1. Origins and early life to 1849
What is known a Samuel's early life comes from Joan Bird,
whose husband, Noel Bird, is a direct descendant of his brother Thomas.
Samuel’s father, also Samuel, married Joice Mills in West Bromwich in 1810.
But all of their children were born in Bilston. Either their parents already
lived there or they moved there on or soon after their marriage. Their nine
children were: Isaiah (1811), Samuel (1814), Mary (1816), Thomas
(1818), Joseph (1820), David (1822), Catherine (1824), John (1826), Hepzibah
Samuel married at some time and had at least one child, a son, Herbert,
who took over the London Iron Trade Exchange on his father's death on the 24th
May 1881. But nothing else is currently known about his family life.
W. K. V. Gale says that "in his early days was in business as a chemist
and druggist in the neighbouring town of Wolverhampton. The term ‘chemist’
was used loosely at the time, and chemists were often drysalters as well.
From this it is but a short step to the trade of oil merchant, and it is not
surprising to find that in 1851 (White’s Directory of Staffordshire)

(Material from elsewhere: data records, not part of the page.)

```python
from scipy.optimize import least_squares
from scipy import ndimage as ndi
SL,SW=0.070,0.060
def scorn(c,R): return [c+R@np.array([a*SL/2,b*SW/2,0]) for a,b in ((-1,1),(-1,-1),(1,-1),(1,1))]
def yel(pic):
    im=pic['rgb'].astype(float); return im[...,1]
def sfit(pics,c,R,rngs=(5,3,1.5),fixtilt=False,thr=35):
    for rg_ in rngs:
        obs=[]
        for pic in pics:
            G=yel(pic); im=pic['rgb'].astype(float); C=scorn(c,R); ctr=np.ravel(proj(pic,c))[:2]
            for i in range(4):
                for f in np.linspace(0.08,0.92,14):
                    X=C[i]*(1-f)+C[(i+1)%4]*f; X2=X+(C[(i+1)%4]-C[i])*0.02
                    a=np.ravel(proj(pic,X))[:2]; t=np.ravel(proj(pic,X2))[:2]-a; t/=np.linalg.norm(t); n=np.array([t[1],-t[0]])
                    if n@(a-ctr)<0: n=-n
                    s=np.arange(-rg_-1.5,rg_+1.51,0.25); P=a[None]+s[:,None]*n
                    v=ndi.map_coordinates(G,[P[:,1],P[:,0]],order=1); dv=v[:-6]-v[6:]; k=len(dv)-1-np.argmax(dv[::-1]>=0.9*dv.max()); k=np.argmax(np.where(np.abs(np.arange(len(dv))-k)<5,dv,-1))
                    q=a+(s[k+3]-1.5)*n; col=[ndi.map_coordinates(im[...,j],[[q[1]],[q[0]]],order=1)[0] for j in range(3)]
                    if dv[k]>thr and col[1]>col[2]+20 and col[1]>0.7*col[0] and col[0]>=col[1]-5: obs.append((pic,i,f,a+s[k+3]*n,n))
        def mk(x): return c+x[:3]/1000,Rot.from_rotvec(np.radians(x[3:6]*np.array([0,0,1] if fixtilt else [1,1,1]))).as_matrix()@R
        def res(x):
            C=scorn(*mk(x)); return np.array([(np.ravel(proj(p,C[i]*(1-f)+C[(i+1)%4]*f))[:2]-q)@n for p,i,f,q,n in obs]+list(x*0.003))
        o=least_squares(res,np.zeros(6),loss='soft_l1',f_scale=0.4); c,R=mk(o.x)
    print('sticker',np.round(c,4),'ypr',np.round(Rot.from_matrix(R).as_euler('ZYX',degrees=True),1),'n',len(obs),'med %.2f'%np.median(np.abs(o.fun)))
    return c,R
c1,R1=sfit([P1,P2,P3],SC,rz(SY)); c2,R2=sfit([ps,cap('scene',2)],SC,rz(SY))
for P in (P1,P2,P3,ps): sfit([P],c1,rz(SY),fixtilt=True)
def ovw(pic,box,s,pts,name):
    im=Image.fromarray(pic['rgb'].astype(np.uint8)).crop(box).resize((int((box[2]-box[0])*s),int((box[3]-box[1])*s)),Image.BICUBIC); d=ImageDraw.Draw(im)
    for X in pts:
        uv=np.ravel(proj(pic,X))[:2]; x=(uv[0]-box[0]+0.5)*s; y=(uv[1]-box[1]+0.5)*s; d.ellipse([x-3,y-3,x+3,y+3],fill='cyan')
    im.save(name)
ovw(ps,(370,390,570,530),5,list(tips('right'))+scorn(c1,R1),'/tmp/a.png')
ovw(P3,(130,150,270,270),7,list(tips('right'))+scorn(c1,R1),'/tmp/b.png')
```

Griffiths was a ‘merchant and factor’ in Wolverhampton, with a trade in oil,
tallow and grease".
Of this period in his life, W. H. Jones says:
Samuel Griffiths was a native of Bilston, and at one time established
works there for the manufacture of oil and grease for colliery
proprietors and ironmasters, who used the oil to lubricate their
machinery. Not content with this, he became a metal broker on the
Exchange, and an ironmaster, employing a large number of hands. It was
in this capacity he made his talents felt, and, pushing himself forward,
formed a ring among fellows like himself, and to "raise the wind," as he
said, he dealt largely in accommodation bills. By these means he
surrounded himself with every luxury. He built a large house, called the
Whitmoreans Hall, where he lived for some few years."
His early career as a druggist and chemist, and his ability as a
publicist, is evidenced by his remarkable pamphlet The Public & The
Medical Men, which was produced in 1849.